Answer the question above first, then reveal the full breakdown to understand why each option is right or wrong.

Correct answer & explanation

AS-path length (shorter is better)

When the local preference is equal, BGP selects the path with the shortest AS-path length. This is because AS-path length is the second tiebreaker in the BGP best path selection algorithm (after highest weight, then highest local preference). A shorter AS-path implies fewer autonomous system hops, which is generally preferred for routing efficiency.

Key principle: Answer the scenario, not the keyword: identify the specific constraint before choosing the most familiar-sounding option.

Answer analysis

Option-by-option breakdown

For each option: why learners choose it and why it is or isn't the right answer here.

  • AS-path length (shorter is better)

    Why this is correct

    After local preference, BGP compares AS-path length; shorter paths are preferred.

    Related concept

    Read the scenario before looking for a memorised answer.

  • MED (lower is better)

    Why it's wrong here

    MED is compared later, after AS-path length and origin.

  • Origin code (IGP is preferred over EGP)

    Why it's wrong here

    Origin is compared after AS-path length.

  • Next-hop IP address (lowest is preferred)

    Why it's wrong here

    Next-hop is not a tie-breaking attribute in BGP path selection.

Common exam traps

Common exam trap: answer the scenario, not the keyword

Cisco often tests the order of BGP path selection tiebreakers, and the trap here is that candidates mistakenly think MED is compared before AS-path length, or that next-hop IP address is a valid tiebreaker.

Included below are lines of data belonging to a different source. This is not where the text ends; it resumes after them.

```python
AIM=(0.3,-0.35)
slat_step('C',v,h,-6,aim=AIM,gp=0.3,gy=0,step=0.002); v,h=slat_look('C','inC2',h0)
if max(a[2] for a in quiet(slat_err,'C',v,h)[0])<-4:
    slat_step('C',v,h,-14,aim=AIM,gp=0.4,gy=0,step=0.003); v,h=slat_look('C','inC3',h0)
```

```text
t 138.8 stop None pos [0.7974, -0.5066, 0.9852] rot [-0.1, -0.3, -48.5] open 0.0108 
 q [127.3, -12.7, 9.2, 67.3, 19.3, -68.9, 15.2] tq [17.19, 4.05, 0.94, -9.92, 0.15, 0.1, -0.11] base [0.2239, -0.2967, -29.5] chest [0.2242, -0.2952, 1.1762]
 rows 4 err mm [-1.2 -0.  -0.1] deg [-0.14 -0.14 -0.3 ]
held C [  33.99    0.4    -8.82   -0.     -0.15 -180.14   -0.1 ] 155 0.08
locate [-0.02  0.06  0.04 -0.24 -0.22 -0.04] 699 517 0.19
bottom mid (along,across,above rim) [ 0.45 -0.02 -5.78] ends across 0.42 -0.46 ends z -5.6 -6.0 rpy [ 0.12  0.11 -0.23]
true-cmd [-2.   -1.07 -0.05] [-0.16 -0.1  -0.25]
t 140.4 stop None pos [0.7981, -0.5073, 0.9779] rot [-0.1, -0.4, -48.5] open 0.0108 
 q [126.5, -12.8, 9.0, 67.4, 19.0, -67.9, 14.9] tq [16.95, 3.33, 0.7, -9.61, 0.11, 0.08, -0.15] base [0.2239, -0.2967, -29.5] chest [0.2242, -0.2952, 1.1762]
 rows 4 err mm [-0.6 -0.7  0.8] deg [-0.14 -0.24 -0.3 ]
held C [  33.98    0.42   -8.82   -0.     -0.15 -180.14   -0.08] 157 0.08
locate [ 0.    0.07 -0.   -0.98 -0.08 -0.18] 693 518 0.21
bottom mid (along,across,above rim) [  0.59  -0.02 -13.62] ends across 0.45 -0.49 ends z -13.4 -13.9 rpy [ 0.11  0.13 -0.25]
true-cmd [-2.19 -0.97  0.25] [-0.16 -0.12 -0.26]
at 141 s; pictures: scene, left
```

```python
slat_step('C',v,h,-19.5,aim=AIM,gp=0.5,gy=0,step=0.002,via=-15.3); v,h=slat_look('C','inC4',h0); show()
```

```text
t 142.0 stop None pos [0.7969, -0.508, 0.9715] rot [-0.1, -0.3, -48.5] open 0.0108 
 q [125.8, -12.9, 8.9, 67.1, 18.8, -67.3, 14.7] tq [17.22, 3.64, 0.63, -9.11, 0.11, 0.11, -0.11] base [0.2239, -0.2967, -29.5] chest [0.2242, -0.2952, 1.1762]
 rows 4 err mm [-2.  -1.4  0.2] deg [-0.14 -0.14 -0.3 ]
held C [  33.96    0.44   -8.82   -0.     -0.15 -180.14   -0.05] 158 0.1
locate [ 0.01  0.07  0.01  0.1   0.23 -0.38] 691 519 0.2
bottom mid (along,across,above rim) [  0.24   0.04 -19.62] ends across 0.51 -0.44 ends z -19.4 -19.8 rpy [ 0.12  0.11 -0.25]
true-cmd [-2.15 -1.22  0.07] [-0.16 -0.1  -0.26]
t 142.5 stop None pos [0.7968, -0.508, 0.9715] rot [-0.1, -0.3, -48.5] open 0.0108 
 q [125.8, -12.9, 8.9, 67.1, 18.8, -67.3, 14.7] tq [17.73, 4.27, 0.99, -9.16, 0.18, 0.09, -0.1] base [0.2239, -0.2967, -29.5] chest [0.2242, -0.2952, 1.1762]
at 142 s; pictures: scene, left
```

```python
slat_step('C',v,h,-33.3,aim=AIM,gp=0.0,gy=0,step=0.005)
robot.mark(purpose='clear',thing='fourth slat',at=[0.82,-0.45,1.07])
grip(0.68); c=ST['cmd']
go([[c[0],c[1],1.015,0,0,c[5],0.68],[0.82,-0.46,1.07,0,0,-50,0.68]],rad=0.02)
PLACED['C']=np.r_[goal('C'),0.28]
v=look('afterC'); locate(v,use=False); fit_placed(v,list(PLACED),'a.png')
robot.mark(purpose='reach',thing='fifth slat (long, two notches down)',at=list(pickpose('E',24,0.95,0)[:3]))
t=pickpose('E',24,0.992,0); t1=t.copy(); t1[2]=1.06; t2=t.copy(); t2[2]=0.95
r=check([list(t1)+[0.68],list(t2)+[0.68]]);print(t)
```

Detailed technical explanation

How to think about this question

Under the hood, the BGP best path selection algorithm is a sequential process defined in RFC 4271. After comparing weight (Cisco-specific) and local preference, the router examines the AS-path length by counting the number of AS_SEQUENCE segments in the AS_PATH attribute. In real-world scenarios, AS-path prepending is often used to influence inbound traffic by artificially lengthening the AS-path, making a path less preferred. Note that AS_SET and AS_CONFED_SEQUENCE are handled differently — AS_SET counts as 1 regardless of the number of ASes inside.

KKey Concepts to Remember

  • Read the scenario before looking for a memorised answer.
  • Find the constraint that changes the correct option.
  • Eliminate answers that are true in general but not in this case.

TExam Day Tips

  • Watch for words such as best, first, most likely and least administrative effort.
  • Review why wrong options are wrong, not only why the correct option is correct.

Key takeaway

Answer the scenario, not the keyword: identify the specific constraint before choosing the most familiar-sounding option.

Real-world example

How this comes up in practice

A small business has 20 workstations on the 192.168.1.0/24 network and one public IP from its ISP. The router uses PAT (NAT overload) so all 20 devices share one public address using different source ports. NAT questions test whether you understand the four address terms and which direction each translation applies.

What to study next

Got this wrong? Here's your next step.

Identify which exam domain this question belongs to, review the core concept, then practise similar questions from the same domain.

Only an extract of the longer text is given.